この連載では、「顧客ロイヤルティ(お客さまとの信頼関係づくり)」をベースに、ビジネスセミナーへの登壇やコミュニケーションスキルの研修講師を通して、全国200社・2万人以上のビジネスパーソンに向けて教えてきた『気づかいの壁』の著者、川原礼子さんが、「気がつくだけの人」で終わらず、「気がきく人」に変われる、とっておきのコツをご紹介します。
大勢がいる場での「負のループ」
組織にいれば、厳しい展開が予想される会議の進行を担当することがあります。
たとえば、継続的な売上の不振や、トラブルの報告会議などが挙げられます。
「改善策を出すように詰め寄る上司」→「十分に答えられない部下」→「しばし続く沈黙」→「ふたたび詰め寄る上司」……
というような、「負のループ」に直面すると、挟む言葉もそのタイミングもはかれないまま、上司の追及が終わるのを祈るように待ち続けてしまいます。

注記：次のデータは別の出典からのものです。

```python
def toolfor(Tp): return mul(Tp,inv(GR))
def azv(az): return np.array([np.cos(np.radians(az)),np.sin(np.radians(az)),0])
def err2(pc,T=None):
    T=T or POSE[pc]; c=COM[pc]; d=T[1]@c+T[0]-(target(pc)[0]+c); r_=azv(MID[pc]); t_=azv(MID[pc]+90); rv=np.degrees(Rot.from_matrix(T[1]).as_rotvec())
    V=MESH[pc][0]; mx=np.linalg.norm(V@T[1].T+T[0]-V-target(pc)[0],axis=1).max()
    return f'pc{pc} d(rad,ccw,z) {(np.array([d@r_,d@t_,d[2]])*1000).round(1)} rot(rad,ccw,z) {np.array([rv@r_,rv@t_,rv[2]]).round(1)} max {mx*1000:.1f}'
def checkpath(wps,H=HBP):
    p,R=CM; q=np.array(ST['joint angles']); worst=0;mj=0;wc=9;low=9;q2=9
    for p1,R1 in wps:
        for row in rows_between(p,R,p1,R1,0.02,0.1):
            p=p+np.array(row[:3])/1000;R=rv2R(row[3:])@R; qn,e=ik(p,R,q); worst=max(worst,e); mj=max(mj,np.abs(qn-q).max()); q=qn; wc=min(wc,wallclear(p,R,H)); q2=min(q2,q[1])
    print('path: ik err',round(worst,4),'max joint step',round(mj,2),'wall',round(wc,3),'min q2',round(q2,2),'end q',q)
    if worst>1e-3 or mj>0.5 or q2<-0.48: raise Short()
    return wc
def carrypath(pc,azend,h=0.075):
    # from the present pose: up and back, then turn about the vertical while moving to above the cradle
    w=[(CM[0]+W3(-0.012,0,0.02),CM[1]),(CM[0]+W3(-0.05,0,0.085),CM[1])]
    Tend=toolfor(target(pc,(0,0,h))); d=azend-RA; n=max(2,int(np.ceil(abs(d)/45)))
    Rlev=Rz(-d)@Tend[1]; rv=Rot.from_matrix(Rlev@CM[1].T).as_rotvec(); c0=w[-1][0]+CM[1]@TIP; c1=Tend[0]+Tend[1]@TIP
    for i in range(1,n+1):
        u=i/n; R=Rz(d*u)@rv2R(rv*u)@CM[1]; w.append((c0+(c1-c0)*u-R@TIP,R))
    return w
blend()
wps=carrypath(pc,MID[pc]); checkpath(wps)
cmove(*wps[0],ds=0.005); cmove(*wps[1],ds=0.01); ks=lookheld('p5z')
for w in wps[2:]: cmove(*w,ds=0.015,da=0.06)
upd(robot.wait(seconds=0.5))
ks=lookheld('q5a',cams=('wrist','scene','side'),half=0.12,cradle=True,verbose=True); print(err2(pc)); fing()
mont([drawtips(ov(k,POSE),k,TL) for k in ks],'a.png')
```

ただ、進行担当を任されるほどのキャリアになれば、会議のアジェンダを見ただけで、追及されるテーマや人が想像できると思います。
ここで準備するのは、「会議のシナリオ」です。
私の知っている重たいテーマの会議でもスムーズに進行させる若手営業リーダーは、「会議は準備次第」と言います。
「重たい空気」に備えておく
彼の話をもとに、スムーズな進行を学びましょう。
営業報告会を例にします。
リーダーのAさんのチームが成績不振だったのに、Aさん本人が何も対策を用意できていませんでした。
Aさんが上から厳しくつっこまれるのは確実でした。
そこでAさんと相談して会議の場で、
「続いてAさんの報告です。今日の報告では、Aさんの希望で、みなさんから意見をもらいたいということです」
と、前振りすることにしたのです。
すると、単なる結果報告ではなく、善処するための報告に聞こえるようになります。
その結果、上からのつっこみから逃れられて、Aさんが他のリーダーから助言をもらう場に変わりました。
会議の空気が前向きに変わったのです。
このように、彼は場が重たくなる想定をした上で、「シナリオ」を用意して臨んでいたのです。これは、いわばAさんへの予告となるシナリオです。
こんなときやりすぎてしまう人は、Aさんのような人を見つけると、一緒にひざを突き合わせて成績不振の改善策まで考えてしまいます。
よほど時間があるならわかりますが、改善策を考えるのはAさんの仕事です。
相手の心の壁の向こうは、相手が考えることなのです。